“Le commerce informel genère une évasion fiscale importante”

Partager

La Dépêche de Kabylie : Pourquoi à votre avis, l’informel se généralise?

Ahmed Tessa : L’économie algérienne a connu de profondes mutations et transformations mais dans l’ensemble, les hydrocarbures restent la source principale voire quasi unique de financement. Ceci s’explique par le recours massif et croissant aux importations des biens et services qui restent encore une réalité. Le degré d’ouverture de l’économie algérienne a fait l’objet d’une progression rapide et se situe actuellement à un niveau très élevé. Tous les espaces des grandes villes voire petits hameaux et villages sont envahis par des commerçants illégaux. Tant en biens d’équipement et biens intermédiaires qu’en produits alimentaires. La dépendance totale de l’économie algérienne aux importations est importante, elle aiguise l’appétit des rentiers moderne, nationaux et étrangers.

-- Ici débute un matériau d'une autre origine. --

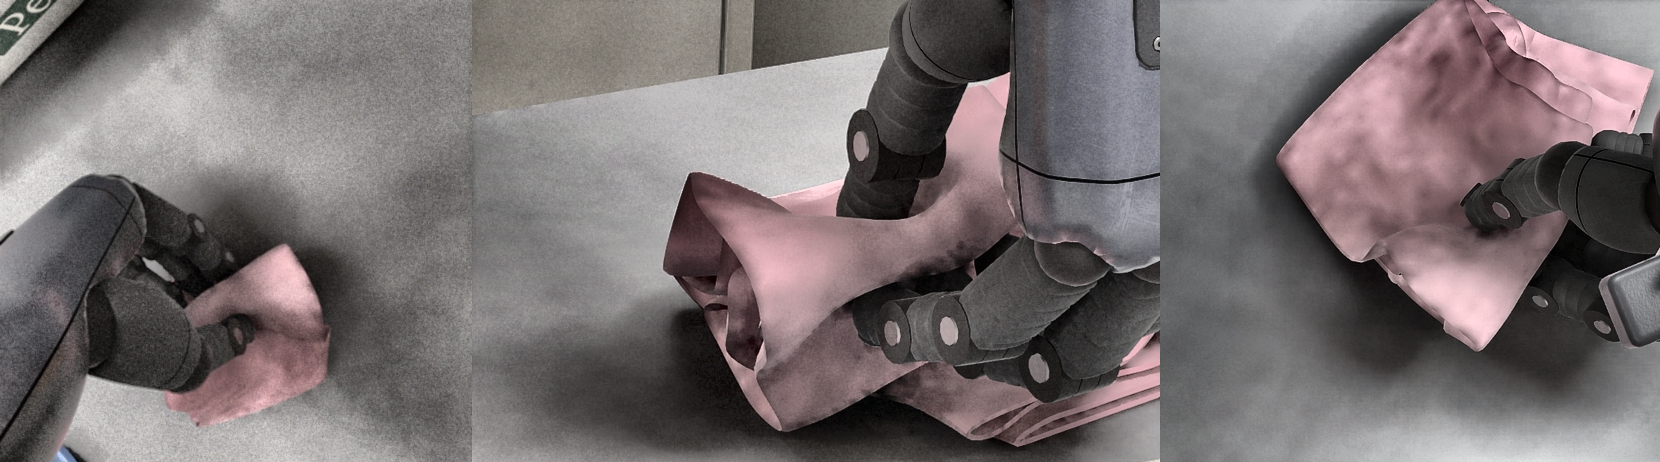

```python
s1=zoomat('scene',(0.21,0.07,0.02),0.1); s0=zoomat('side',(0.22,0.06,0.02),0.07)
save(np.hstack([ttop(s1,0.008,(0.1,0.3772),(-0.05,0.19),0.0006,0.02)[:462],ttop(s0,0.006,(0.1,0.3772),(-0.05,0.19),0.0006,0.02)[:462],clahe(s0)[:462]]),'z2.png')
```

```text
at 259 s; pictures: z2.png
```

Qu’en est-il de l’émergence du phénomène de l’informel?

La forte demande solvable sur les divers produits engendre la rupture de stocks. Les pénuries et ruptures répétées de ces produits sont les causes principales de l’apparition de ce phénomène, qui ouvrent les portes à des trabendistes et aux fraudeurs. La Direction du commerce de la wilaya d’Alger a recensé 96 marchés informels dans lesquels excercent 7 100 commerçants illégaux. Celle de Tizi-Ouzou en a recensé plus de 1 500 en 2007.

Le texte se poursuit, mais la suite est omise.